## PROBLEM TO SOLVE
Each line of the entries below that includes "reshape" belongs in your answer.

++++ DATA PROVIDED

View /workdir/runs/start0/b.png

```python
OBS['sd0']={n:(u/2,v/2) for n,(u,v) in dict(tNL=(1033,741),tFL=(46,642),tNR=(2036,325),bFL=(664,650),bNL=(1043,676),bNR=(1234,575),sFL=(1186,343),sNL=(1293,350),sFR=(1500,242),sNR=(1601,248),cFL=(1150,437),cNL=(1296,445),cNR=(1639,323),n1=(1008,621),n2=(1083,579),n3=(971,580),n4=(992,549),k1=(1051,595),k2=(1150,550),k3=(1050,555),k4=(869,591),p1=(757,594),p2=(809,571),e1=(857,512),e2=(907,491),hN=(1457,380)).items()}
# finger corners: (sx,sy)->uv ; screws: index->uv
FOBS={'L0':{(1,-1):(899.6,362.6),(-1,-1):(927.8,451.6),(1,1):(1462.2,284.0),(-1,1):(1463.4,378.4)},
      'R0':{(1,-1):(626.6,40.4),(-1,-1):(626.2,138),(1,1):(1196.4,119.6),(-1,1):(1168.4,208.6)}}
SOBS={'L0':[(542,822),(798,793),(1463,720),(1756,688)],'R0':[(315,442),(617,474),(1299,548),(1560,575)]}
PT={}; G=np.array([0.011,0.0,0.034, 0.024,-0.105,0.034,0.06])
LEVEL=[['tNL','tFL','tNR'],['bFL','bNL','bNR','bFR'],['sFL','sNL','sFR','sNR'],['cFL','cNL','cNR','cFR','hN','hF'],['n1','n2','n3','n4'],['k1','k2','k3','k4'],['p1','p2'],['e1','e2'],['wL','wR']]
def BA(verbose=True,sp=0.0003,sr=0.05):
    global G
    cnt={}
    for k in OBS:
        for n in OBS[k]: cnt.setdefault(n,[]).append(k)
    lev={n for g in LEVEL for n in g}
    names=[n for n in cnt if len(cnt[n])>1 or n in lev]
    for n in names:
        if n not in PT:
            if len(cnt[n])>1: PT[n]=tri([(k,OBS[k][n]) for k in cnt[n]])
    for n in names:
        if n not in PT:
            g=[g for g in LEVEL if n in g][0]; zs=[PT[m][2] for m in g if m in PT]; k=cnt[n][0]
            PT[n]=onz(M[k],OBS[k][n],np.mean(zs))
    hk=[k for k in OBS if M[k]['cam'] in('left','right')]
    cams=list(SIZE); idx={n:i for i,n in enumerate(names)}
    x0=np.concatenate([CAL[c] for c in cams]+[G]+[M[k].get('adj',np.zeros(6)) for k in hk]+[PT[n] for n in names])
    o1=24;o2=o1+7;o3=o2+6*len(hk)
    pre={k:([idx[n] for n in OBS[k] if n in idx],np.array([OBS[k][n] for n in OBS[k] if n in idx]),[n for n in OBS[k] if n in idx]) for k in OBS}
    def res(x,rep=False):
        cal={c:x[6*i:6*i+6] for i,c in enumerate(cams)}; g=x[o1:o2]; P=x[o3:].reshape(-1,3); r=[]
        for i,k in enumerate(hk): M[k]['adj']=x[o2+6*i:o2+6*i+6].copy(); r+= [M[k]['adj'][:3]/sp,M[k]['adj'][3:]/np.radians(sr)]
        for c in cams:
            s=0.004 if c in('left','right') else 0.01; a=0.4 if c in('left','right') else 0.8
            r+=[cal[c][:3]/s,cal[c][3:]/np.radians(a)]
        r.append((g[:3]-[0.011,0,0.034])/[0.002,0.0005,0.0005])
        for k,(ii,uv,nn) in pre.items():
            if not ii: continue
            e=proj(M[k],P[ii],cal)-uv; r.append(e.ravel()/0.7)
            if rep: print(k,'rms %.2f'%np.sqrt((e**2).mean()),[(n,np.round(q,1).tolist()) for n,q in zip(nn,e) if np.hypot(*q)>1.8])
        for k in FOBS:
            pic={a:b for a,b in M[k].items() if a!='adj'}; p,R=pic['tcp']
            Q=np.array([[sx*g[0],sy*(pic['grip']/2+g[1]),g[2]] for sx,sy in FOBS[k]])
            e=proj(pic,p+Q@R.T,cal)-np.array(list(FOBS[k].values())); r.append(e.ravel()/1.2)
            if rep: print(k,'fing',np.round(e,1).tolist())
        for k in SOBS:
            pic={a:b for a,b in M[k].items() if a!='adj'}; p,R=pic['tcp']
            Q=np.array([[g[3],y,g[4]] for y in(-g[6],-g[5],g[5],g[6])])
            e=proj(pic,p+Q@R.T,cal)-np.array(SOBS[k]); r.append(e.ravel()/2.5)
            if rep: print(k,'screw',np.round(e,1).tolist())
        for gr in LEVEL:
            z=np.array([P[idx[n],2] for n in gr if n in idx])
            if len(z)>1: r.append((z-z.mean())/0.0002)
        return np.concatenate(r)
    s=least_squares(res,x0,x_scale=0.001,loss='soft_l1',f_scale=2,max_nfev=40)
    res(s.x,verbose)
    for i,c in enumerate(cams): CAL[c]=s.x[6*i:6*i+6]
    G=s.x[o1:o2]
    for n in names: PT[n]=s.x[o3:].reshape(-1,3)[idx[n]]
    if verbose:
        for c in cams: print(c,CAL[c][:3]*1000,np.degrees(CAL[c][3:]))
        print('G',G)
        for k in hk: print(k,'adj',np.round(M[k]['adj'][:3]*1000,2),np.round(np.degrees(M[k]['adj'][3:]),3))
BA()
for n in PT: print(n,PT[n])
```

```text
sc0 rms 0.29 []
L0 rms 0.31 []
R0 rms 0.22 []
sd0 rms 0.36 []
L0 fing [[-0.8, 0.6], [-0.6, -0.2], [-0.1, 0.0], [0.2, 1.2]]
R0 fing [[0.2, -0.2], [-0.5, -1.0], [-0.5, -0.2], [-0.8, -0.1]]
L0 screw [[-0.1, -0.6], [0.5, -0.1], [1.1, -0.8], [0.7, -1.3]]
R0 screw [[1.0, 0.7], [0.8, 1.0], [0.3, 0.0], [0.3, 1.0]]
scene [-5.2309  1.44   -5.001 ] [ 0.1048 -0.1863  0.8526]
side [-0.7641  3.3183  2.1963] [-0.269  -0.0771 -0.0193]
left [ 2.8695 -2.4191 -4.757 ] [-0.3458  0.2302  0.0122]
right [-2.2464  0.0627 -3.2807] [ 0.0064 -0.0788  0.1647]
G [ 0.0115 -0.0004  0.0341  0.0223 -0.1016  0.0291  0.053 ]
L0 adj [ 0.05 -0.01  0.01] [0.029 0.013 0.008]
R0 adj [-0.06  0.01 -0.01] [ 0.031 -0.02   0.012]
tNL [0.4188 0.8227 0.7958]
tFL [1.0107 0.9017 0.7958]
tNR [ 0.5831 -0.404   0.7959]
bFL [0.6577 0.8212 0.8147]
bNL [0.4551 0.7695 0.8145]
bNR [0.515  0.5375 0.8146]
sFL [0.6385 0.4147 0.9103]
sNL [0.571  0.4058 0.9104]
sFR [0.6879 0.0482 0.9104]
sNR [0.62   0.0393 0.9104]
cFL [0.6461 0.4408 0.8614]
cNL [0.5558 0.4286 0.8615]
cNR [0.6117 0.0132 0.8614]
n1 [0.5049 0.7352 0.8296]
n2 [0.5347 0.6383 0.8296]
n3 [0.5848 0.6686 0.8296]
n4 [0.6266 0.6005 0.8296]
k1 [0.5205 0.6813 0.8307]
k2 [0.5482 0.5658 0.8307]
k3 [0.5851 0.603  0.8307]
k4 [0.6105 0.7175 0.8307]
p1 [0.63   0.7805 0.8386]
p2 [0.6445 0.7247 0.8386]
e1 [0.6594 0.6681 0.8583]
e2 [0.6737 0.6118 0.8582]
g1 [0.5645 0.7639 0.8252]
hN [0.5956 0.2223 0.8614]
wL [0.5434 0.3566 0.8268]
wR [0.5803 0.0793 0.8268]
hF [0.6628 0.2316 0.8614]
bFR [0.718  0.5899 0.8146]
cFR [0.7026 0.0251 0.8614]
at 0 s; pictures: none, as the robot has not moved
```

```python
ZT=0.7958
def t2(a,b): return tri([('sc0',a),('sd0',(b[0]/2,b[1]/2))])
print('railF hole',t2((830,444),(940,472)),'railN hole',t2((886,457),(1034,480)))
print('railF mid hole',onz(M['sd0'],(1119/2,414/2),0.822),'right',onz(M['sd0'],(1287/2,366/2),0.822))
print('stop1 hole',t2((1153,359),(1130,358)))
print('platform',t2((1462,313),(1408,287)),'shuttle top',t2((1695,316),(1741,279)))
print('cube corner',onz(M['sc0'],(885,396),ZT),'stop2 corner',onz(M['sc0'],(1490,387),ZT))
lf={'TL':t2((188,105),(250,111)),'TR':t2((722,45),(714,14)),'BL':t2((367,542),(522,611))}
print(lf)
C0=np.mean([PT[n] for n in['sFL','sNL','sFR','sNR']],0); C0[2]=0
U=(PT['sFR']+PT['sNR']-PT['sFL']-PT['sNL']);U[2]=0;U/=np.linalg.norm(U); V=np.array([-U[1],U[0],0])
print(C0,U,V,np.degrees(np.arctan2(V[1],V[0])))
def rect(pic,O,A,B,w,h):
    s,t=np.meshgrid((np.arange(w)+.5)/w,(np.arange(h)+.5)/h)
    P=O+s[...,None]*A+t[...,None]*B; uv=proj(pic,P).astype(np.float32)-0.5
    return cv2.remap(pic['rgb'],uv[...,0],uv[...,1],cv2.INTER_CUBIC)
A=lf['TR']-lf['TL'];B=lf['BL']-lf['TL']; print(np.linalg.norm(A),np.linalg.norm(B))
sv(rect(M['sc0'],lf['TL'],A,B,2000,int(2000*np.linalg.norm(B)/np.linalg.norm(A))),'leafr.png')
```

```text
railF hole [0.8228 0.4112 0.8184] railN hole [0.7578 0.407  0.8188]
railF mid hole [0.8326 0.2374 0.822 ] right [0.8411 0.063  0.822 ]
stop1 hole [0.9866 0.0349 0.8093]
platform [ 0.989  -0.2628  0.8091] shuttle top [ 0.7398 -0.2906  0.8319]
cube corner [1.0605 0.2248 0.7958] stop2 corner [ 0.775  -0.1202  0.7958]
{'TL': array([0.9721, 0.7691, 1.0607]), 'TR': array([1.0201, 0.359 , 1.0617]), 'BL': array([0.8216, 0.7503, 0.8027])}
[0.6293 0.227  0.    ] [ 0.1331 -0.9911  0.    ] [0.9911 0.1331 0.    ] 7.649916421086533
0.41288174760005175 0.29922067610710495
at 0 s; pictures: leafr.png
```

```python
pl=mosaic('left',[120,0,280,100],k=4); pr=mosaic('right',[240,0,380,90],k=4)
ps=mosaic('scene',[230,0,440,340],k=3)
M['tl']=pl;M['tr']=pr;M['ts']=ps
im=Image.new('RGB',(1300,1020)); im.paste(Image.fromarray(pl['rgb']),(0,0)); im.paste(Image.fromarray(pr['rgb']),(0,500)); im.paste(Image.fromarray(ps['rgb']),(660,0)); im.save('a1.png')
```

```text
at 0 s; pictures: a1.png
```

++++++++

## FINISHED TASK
        cal={c:x[6*i:6*i+6] for i,c in enumerate(cams)}; g=x[o1:o2]; P=x[o3:].reshape(-1,3); r=[]
    for n in names: PT[n]=s.x[o3:].reshape(-1,3)[idx[n]]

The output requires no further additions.